Holmes le dit plus succinctement.
« Ces juges de rodéo avec la mentalité de la vieille école peuvent ne pas nous aimer, mais les enfants nous aiment et tout ce que nous représentons », dit-il.
« Si nous ne le faisons pas – si nous ne montons pas ces taureaux ou si on ne voit pas de Noirs à cheval – finalement, cette histoire s’effacera, alors nous avons la responsabilité, en tant que minorités et cow-boys, de préserver cet héritage et de faire en sorte qu’il vive pour toujours. «
Mitchell, qui avait l’habitude de monter son cheval dans les drive-in chez lui, dans sa petite ville natale de Rockdale, connaît le pouvoir du symbole qu’il incarne.
« Ce n’est pas aussi commun pour le monde extérieur, ça attire définitivement l’attention », conclut-il.

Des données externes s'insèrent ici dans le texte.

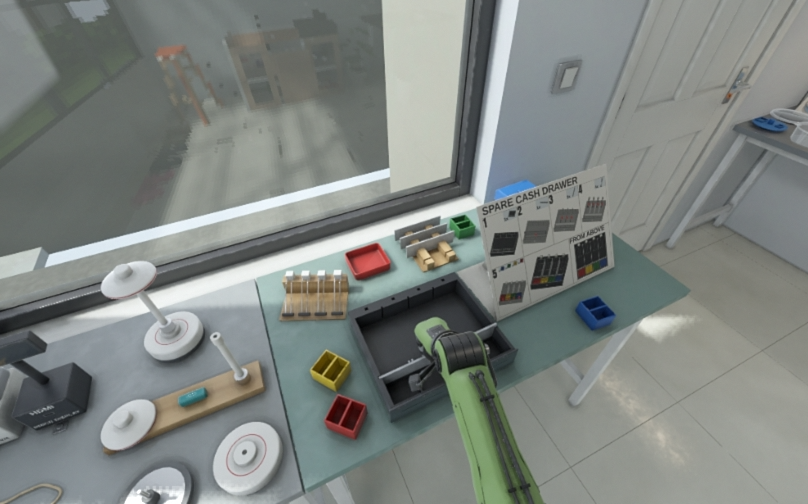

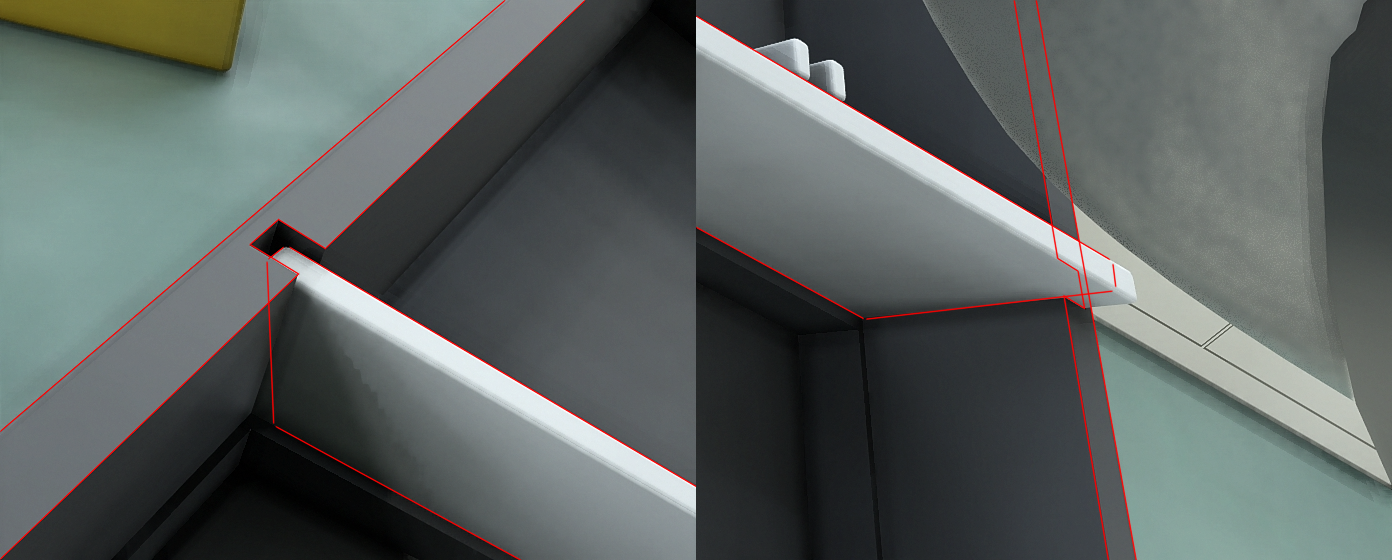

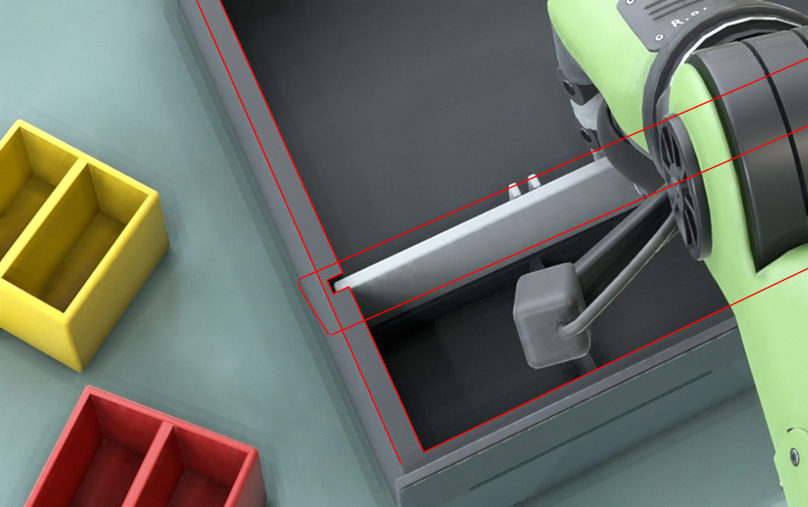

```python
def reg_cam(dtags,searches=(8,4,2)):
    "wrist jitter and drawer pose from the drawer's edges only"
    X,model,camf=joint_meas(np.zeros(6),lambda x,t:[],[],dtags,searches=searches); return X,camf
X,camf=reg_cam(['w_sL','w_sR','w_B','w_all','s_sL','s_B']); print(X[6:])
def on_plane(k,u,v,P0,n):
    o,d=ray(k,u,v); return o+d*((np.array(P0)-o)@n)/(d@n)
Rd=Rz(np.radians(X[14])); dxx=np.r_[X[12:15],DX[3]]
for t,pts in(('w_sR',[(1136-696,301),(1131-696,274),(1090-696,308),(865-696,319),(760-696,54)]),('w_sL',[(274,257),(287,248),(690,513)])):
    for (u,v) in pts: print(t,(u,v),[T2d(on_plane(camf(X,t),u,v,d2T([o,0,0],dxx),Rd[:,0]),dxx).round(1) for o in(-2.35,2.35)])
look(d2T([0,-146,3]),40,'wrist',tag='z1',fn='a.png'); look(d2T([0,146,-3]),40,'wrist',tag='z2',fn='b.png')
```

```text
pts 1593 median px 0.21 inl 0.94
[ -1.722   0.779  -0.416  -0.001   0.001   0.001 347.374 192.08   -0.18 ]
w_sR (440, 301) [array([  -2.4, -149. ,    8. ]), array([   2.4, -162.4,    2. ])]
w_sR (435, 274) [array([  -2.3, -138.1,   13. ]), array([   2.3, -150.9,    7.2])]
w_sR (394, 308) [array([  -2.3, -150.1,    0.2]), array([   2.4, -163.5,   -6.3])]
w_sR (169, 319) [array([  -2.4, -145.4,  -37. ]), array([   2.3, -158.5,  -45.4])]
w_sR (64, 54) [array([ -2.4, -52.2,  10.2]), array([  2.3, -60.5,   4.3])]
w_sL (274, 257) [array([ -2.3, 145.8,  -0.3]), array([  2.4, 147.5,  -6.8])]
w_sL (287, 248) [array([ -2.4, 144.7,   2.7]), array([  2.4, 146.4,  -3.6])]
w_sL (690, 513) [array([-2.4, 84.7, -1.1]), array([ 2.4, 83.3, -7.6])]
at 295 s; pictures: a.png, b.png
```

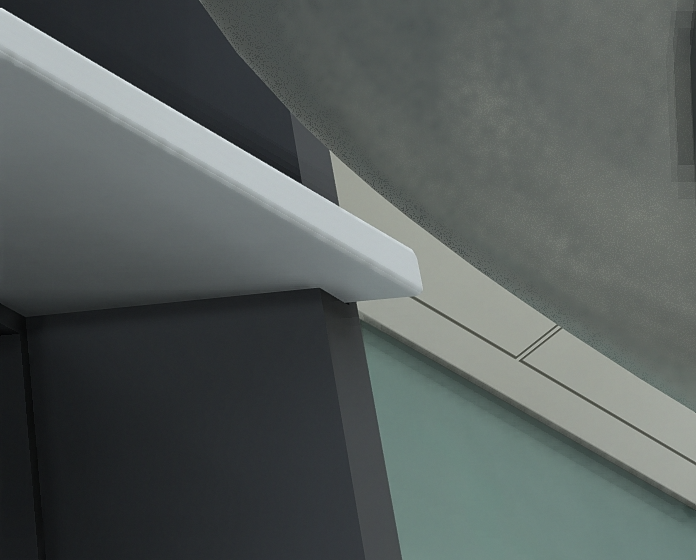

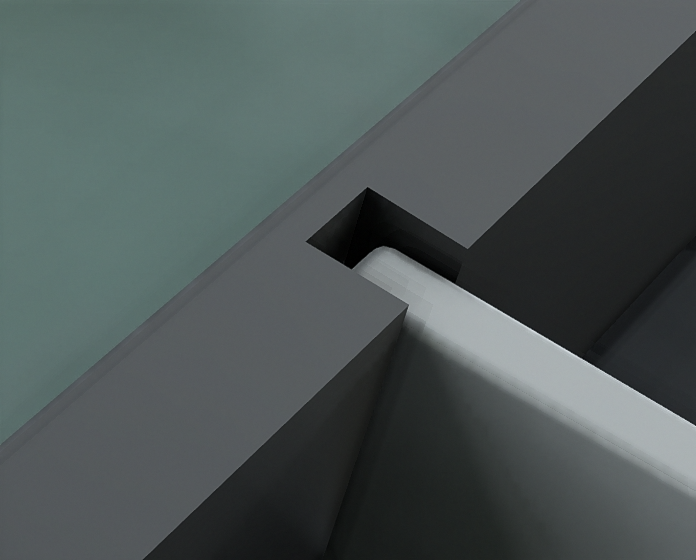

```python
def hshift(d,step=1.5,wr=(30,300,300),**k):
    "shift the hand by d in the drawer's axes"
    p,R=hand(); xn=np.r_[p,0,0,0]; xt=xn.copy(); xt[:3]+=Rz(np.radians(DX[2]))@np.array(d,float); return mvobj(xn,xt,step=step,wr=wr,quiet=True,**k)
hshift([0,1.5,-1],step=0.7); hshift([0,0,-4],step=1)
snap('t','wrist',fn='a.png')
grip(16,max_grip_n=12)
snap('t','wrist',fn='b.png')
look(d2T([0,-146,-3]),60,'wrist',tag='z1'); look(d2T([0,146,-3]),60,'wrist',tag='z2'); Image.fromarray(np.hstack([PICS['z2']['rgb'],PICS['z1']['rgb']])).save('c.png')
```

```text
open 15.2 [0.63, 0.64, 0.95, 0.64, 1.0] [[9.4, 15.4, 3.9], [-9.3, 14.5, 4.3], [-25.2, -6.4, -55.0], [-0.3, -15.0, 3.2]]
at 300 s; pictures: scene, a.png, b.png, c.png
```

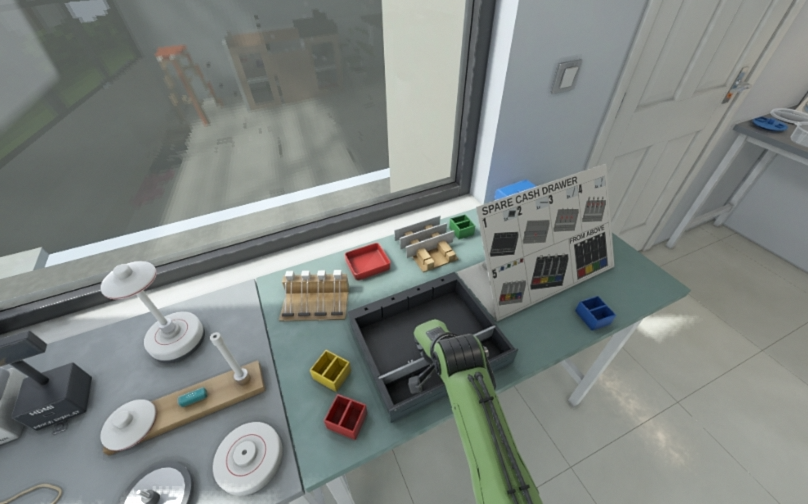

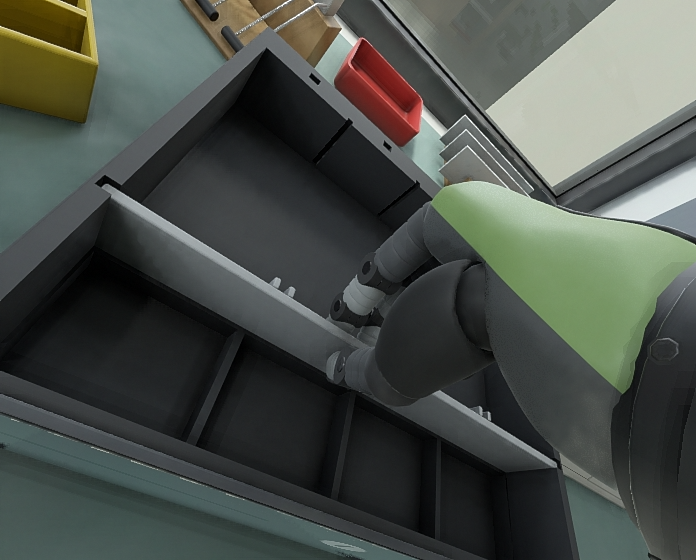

« L’image d’avoir un cow-boy noir biaise certains des stéréotypes qui existent autour de la communauté noire. Mais j’ai l’impression que ma personnalité et ma capacité à faire le travail renforcent aussi cette attention ».
« C’est de ça qu’il s’agit je suppose. Vous ne parleriez pas à quelqu’un qui ne fait rien. »
En tant que cow-boy noir le plus en vue aux États-Unis, la simple existence de Mitchell fait beaucoup de choses.